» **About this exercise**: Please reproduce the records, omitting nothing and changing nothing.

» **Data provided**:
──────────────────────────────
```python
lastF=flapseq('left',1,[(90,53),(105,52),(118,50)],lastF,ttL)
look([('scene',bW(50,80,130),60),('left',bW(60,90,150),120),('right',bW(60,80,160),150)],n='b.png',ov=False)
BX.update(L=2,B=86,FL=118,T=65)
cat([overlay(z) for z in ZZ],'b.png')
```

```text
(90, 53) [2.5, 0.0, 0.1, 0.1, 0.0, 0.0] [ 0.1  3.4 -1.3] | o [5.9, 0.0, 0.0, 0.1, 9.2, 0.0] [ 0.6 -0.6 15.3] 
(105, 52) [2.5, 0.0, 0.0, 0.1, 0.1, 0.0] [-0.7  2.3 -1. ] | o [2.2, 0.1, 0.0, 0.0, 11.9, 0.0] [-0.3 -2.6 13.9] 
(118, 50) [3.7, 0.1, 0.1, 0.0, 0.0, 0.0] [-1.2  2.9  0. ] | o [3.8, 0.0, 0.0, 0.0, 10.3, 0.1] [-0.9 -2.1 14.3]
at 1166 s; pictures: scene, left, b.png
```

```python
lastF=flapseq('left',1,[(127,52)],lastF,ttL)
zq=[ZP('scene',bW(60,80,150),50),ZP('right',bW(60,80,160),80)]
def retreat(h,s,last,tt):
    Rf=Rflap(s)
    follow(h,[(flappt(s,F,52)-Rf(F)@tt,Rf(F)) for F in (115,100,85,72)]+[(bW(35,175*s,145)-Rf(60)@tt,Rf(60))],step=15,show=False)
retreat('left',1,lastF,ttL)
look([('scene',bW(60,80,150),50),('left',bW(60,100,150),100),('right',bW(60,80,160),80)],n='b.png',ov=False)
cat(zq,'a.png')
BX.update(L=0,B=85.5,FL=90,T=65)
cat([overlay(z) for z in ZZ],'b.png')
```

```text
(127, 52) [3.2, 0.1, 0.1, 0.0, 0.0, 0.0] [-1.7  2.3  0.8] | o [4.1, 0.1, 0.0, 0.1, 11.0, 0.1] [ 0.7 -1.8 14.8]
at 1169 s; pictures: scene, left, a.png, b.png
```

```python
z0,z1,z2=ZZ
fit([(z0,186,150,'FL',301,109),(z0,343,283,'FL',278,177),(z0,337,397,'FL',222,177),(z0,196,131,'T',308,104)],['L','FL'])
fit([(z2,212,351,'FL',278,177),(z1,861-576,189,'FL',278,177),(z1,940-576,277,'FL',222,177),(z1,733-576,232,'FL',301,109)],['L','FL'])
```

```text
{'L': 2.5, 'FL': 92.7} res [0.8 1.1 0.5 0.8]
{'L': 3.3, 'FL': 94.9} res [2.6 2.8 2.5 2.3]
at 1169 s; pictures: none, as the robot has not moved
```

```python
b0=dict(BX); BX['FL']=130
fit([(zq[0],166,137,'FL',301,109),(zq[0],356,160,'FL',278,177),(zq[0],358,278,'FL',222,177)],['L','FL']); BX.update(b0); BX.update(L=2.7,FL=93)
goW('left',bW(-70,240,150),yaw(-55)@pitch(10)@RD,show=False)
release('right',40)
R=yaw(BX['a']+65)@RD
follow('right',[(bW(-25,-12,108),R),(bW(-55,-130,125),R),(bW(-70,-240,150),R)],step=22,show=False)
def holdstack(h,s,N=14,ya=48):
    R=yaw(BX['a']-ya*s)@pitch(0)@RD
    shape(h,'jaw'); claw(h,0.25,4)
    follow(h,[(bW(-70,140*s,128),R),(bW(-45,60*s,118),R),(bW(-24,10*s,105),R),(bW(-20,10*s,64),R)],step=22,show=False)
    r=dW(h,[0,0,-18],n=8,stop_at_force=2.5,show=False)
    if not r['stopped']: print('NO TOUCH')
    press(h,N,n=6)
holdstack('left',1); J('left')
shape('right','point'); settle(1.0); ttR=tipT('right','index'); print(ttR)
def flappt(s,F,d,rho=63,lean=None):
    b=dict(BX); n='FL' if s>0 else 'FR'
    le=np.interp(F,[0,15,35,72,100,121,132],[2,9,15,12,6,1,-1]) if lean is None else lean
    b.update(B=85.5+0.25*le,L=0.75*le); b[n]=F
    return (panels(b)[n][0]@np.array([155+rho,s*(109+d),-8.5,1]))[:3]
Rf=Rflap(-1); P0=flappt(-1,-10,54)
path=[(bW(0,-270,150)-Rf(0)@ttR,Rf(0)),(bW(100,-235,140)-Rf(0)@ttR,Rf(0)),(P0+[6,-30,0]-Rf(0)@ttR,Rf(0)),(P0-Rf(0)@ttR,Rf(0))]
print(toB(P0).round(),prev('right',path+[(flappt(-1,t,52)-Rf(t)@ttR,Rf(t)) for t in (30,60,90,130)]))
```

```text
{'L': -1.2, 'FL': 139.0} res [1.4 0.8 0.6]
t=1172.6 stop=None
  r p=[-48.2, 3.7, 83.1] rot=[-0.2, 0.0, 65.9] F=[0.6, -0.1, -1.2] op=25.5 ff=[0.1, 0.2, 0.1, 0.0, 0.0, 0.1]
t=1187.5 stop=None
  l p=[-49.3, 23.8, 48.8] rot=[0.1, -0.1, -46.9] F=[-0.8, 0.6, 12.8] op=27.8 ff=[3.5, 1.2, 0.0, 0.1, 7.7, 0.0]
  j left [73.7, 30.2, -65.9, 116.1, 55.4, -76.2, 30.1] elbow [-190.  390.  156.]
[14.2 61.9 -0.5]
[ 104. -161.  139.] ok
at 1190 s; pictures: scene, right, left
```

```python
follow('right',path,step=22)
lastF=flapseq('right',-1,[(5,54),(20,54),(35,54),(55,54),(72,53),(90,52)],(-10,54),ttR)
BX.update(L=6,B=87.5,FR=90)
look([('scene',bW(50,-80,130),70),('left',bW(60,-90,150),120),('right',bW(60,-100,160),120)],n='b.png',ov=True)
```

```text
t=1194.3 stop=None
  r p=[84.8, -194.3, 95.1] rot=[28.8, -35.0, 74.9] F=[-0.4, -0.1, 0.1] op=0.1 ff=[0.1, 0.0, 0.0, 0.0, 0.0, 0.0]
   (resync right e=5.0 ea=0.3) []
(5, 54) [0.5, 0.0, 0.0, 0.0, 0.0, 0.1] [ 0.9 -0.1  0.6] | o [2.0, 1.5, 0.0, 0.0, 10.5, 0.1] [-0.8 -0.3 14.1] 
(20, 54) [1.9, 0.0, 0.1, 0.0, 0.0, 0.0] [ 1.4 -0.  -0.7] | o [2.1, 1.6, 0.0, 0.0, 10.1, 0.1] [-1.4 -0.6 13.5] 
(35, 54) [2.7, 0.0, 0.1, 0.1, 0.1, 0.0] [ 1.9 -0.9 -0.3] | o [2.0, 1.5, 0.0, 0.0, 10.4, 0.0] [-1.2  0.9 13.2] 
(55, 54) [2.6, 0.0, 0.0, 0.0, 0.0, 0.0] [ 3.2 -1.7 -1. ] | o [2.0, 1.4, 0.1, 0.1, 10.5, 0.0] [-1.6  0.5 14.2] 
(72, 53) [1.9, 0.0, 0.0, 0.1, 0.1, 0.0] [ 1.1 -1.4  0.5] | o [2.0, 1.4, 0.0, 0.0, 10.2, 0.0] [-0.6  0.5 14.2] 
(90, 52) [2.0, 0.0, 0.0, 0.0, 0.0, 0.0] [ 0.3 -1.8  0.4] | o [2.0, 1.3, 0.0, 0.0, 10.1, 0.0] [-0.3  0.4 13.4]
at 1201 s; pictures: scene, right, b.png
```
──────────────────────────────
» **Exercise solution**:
```python
lastF=flapseq('left',1,[(90,53),(105,52),(118,50)],lastF,ttL)
look([('scene',bW(50,80,130),60),('left',bW(60,90,150),120),('right',bW(60,80,160),150)],n='b.png',ov=False)
BX.update(L=2,B=86,FL=118,T=65)
cat([overlay(z) for z in ZZ],'b.png')
```

```text
(90, 53) [2.5, 0.0, 0.1, 0.1, 0.0, 0.0] [ 0.1  3.4 -1.3] | o [5.9, 0.0, 0.0, 0.1, 9.2, 0.0] [ 0.6 -0.6 15.3] 
(105, 52) [2.5, 0.0, 0.0, 0.1, 0.1, 0.0] [-0.7  2.3 -1. ] | o [2.2, 0.1, 0.0, 0.0, 11.9, 0.0] [-0.3 -2.6 13.9] 
(118, 50) [3.7, 0.1, 0.1, 0.0, 0.0, 0.0] [-1.2  2.9  0. ] | o [3.8, 0.0, 0.0, 0.0, 10.3, 0.1] [-0.9 -2.1 14.3]
at 1166 s; pictures: scene, left, b.png
```

```python
lastF=flapseq('left',1,[(127,52)],lastF,ttL)
zq=[ZP('scene',bW(60,80,150),50),ZP('right',bW(60,80,160),80)]
def retreat(h,s,last,tt):
    Rf=Rflap(s)
    follow(h,[(flappt(s,F,52)-Rf(F)@tt,Rf(F)) for F in (115,100,85,72)]+[(bW(35,175*s,145)-Rf(60)@tt,Rf(60))],step=15,show=False)
retreat('left',1,lastF,ttL)
look([('scene',bW(60,80,150),50),('left',bW(60,100,150),100),('right',bW(60,80,160),80)],n='b.png',ov=False)
cat(zq,'a.png')
BX.update(L=0,B=85.5,FL=90,T=65)
cat([overlay(z) for z in ZZ],'b.png')
```

```text
(127, 52) [3.2, 0.1, 0.1, 0.0, 0.0, 0.0] [-1.7  2.3  0.8] | o [4.1, 0.1, 0.0, 0.1, 11.0, 0.1] [ 0.7 -1.8 14.8]
at 1169 s; pictures: scene, left, a.png, b.png
```

```python
z0,z1,z2=ZZ
fit([(z0,186,150,'FL',301,109),(z0,343,283,'FL',278,177),(z0,337,397,'FL',222,177),(z0,196,131,'T',308,104)],['L','FL'])
fit([(z2,212,351,'FL',278,177),(z1,861-576,189,'FL',278,177),(z1,940-576,277,'FL',222,177),(z1,733-576,232,'FL',301,109)],['L','FL'])
```

```text
{'L': 2.5, 'FL': 92.7} res [0.8 1.1 0.5 0.8]
{'L': 3.3, 'FL': 94.9} res [2.6 2.8 2.5 2.3]
at 1169 s; pictures: none, as the robot has not moved
```

```python
b0=dict(BX); BX['FL']=130
fit([(zq[0],166,137,'FL',301,109),(zq[0],356,160,'FL',278,177),(zq[0],358,278,'FL',222,177)],['L','FL']); BX.update(b0); BX.update(L=2.7,FL=93)
goW('left',bW(-70,240,150),yaw(-55)@pitch(10)@RD,show=False)
release('right',40)
R=yaw(BX['a']+65)@RD
follow('right',[(bW(-25,-12,108),R),(bW(-55,-130,125),R),(bW(-70,-240,150),R)],step=22,show=False)
def holdstack(h,s,N=14,ya=48):
    R=yaw(BX['a']-ya*s)@pitch(0)@RD
    shape(h,'jaw'); claw(h,0.25,4)
    follow(h,[(bW(-70,140*s,128),R),(bW(-45,60*s,118),R),(bW(-24,10*s,105),R),(bW(-20,10*s,64),R)],step=22,show=False)
    r=dW(h,[0,0,-18],n=8,stop_at_force=2.5,show=False)
    if not r['stopped']: print('NO TOUCH')
    press(h,N,n=6)
holdstack('left',1); J('left')
shape('right','point'); settle(1.0); ttR=tipT('right','index'); print(ttR)
def flappt(s,F,d,rho=63,lean=None):
    b=dict(BX); n='FL' if s>0 else 'FR'
    le=np.interp(F,[0,15,35,72,100,121,132],[2,9,15,12,6,1,-1]) if lean is None else lean
    b.update(B=85.5+0.25*le,L=0.75*le); b[n]=F
    return (panels(b)[n][0]@np.array([155+rho,s*(109+d),-8.5,1]))[:3]
Rf=Rflap(-1); P0=flappt(-1,-10,54)
path=[(bW(0,-270,150)-Rf(0)@ttR,Rf(0)),(bW(100,-235,140)-Rf(0)@ttR,Rf(0)),(P0+[6,-30,0]-Rf(0)@ttR,Rf(0)),(P0-Rf(0)@ttR,Rf(0))]
print(toB(P0).round(),prev('right',path+[(flappt(-1,t,52)-Rf(t)@ttR,Rf(t)) for t in (30,60,90,130)]))
```

```text
{'L': -1.2, 'FL': 139.0} res [1.4 0.8 0.6]
t=1172.6 stop=None
  r p=[-48.2, 3.7, 83.1] rot=[-0.2, 0.0, 65.9] F=[0.6, -0.1, -1.2] op=25.5 ff=[0.1, 0.2, 0.1, 0.0, 0.0, 0.1]
t=1187.5 stop=None
  l p=[-49.3, 23.8, 48.8] rot=[0.1, -0.1, -46.9] F=[-0.8, 0.6, 12.8] op=27.8 ff=[3.5, 1.2, 0.0, 0.1, 7.7, 0.0]
  j left [73.7, 30.2, -65.9, 116.1, 55.4, -76.2, 30.1] elbow [-190.  390.  156.]
[14.2 61.9 -0.5]
[ 104. -161.  139.] ok
at 1190 s; pictures: scene, right, left
```

```python
follow('right',path,step=22)
lastF=flapseq('right',-1,[(5,54),(20,54),(35,54),(55,54),(72,53),(90,52)],(-10,54),ttR)
BX.update(L=6,B=87.5,FR=90)
look([('scene',bW(50,-80,130),70),('left',bW(60,-90,150),120),('right',bW(60,-100,160),120)],n='b.png',ov=True)
```

```text
t=1194.3 stop=None
  r p=[84.8, -194.3, 95.1] rot=[28.8, -35.0, 74.9] F=[-0.4, -0.1, 0.1] op=0.1 ff=[0.1, 0.0, 0.0, 0.0, 0.0, 0.0]
   (resync right e=5.0 ea=0.3) []
(5, 54) [0.5, 0.0, 0.0, 0.0, 0.0, 0.1] [ 0.9 -0.1  0.6] | o [2.0, 1.5, 0.0, 0.0, 10.5, 0.1] [-0.8 -0.3 14.1] 
(20, 54) [1.9, 0.0, 0.1, 0.0, 0.0, 0.0] [ 1.4 -0.  -0.7] | o [2.1, 1.6, 0.0, 0.0, 10.1, 0.1] [-1.4 -0.6 13.5] 
(35, 54) [2.7, 0.0, 0.1, 0.1, 0.1, 0.0] [ 1.9 -0.9 -0.3] | o [2.0, 1.5, 0.0, 0.0, 10.4, 0.0] [-1.2  0.9 13.2] 
(55, 54) [2.6, 0.0, 0.0, 0.0, 0.0, 0.0] [ 3.2 -1.7 -1. ] | o [2.0, 1.4, 0.1, 0.1, 10.5, 0.0] [-1.6  0.5 14.2] 
(72, 53) [1.9, 0.0, 0.0, 0.1, 0.1, 0.0] [ 1.1 -1.4  0.5] | o [2.0, 1.4, 0.0, 0.0, 10.2, 0.0] [-0.6  0.5 14.2] 
(90, 52) [2.0, 0.0, 0.0, 0.0, 0.0, 0.0] [ 0.3 -1.8  0.4] | o [2.0, 1.3, 0.0, 0.0, 10.1, 0.0] [-0.3  0.4 13.4]
at 1201 s; pictures: scene, right, b.png
```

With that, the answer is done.